Taking a look at the nearer term picture, several smaller things will take place before the next update:
- Set up tool settings for Pose Sketching settings (instead of having these in the operator)
- Bendy Bone support
- Improved bone detection method for Pose Sculpting (using armature bone bounding boxes)
- Some alternative solvers for the Direct Sketch mode - for example, to be able to place a bunch of controls along a sketch stroke (e.g. for drawing eyebrow and mouth contours for example, where the controls are often standalone location controllers)
- Stabilisation of the tools (to fix a few more of the quirks they currently have)
* How are these tools used?
The following keymap is currently implemented:
- Q/Shift-Q = Adjust/Rotate
- E = Sketch Direct
- X/Shift-X = Rest to Restpose/Keyed
- Y/Shift-Y = Grab/Push
- V/Shift-V = Active brush
- F/Shift-F = Brush Size/Strength
This is awesome! Thank you for this work. As an animator, the manipulation of motion graphs (as show in the mentioned siggraph video) is indeed very interesting, even more so than pose sculpting itself (I'm sceptical about euler transforms misbehaving in animations, or how well this works with complex rigs). Anyhow, great work, and please continue this development, I can't wait to try this stuff.
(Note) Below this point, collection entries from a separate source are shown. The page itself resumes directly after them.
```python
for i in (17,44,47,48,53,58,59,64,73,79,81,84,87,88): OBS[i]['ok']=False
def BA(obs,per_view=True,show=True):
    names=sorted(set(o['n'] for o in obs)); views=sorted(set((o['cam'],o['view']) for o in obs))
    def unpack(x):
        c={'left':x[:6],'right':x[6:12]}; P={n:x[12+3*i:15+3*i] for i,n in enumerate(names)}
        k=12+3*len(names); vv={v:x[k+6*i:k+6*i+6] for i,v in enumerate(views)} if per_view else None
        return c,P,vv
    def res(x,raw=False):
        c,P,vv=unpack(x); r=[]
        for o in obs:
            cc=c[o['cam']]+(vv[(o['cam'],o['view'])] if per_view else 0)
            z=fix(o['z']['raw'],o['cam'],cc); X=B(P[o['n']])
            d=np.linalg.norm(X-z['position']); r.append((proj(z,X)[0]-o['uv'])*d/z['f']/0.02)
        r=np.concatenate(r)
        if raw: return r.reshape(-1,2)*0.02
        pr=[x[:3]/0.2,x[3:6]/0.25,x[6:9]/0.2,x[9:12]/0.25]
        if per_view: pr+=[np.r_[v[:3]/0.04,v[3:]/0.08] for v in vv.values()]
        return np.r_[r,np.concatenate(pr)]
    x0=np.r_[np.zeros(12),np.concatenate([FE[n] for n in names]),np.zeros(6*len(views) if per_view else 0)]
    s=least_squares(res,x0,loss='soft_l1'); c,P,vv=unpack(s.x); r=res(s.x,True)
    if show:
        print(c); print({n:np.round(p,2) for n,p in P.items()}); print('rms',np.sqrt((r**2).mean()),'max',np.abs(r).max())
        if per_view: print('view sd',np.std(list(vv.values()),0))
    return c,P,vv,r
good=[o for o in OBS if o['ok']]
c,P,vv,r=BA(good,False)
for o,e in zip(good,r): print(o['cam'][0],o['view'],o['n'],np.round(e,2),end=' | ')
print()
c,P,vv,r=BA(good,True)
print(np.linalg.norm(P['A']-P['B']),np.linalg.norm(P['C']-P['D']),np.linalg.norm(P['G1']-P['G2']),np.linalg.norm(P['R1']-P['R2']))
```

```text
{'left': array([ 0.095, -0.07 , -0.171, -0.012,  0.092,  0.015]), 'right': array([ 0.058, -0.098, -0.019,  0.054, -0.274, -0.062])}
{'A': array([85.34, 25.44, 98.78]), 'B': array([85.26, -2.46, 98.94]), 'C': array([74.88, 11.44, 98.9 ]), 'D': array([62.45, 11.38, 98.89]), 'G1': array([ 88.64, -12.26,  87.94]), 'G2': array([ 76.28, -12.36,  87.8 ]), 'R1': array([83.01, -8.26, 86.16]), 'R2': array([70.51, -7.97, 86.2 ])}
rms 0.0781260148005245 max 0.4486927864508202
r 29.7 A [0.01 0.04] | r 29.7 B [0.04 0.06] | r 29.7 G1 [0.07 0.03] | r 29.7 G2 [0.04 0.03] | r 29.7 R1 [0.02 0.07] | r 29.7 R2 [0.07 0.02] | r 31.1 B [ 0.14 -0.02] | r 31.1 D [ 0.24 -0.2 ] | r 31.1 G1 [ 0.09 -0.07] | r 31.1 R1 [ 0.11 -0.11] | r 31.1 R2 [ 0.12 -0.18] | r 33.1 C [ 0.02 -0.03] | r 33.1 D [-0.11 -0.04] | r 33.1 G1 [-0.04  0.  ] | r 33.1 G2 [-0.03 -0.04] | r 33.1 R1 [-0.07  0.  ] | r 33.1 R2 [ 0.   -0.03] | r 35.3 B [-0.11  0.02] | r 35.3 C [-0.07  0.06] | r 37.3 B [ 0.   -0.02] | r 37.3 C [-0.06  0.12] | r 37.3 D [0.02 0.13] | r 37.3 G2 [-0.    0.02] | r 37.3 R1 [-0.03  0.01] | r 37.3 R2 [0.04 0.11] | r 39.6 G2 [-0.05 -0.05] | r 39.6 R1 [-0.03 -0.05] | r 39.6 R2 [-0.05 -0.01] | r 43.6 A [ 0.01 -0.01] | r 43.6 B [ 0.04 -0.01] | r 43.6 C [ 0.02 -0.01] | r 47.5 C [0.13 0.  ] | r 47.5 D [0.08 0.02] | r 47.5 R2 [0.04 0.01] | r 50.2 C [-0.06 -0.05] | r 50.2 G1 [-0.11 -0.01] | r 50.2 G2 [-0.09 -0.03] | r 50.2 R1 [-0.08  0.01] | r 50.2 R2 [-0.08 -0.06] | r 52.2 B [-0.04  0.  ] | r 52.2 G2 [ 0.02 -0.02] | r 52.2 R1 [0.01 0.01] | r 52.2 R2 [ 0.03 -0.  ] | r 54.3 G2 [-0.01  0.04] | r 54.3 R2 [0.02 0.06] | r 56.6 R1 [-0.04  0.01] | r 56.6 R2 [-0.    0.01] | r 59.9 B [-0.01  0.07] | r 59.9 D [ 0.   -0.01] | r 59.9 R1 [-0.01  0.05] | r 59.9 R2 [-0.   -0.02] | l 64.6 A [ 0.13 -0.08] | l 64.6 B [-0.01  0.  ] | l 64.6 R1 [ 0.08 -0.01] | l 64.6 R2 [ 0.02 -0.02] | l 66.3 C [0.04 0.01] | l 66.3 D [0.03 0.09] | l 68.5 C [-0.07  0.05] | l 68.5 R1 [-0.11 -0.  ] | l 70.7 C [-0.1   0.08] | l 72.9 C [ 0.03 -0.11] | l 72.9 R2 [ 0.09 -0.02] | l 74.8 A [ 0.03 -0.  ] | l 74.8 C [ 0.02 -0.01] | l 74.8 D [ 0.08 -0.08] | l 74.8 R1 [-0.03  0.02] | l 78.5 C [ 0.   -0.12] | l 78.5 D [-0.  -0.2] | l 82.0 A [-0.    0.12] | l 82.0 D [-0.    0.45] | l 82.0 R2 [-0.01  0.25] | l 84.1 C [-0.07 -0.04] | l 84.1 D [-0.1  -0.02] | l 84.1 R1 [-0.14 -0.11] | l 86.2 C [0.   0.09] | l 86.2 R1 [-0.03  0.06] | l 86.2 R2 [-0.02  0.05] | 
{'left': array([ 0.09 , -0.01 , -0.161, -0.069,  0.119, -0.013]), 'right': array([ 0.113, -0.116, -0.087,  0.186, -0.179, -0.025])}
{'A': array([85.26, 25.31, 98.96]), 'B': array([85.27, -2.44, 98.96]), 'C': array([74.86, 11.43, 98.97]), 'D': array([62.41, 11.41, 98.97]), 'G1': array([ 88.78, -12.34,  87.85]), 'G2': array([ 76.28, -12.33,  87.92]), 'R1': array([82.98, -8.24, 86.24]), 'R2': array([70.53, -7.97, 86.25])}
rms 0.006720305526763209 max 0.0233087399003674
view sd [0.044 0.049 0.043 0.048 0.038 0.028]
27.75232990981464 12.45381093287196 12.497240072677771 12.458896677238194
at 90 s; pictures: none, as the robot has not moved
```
ReplyDeleteThanks for the feedback. Indeed, when I saw the video, I was quite inspired to see proof that one of the ideas I'd been thinking about is actually doable, that it can large work as I'd always envisioned.
DeleteThe problems with eulers is indeed something we need to look into more - I'm a little surprised just how much this seems to be a massive issue with current tools.
As for complex rigs - It really depends a lot on *how* that complex rig was set up. Some rigs (like BlenRig) were set up to be used in a very different way, so of course they may end up feeling more than a little awkward to use. On the other hand, I get the feeling that a lot of the complex rigs we have now are because the basic tools we have are inadequate - because manipulating in FK is a pain, IK is useful in cases but needs to be heavily constrained, so a balance between these (with weird control structures, and more and more "extra bones") are needed to countercorrect for the problems with using either one directly.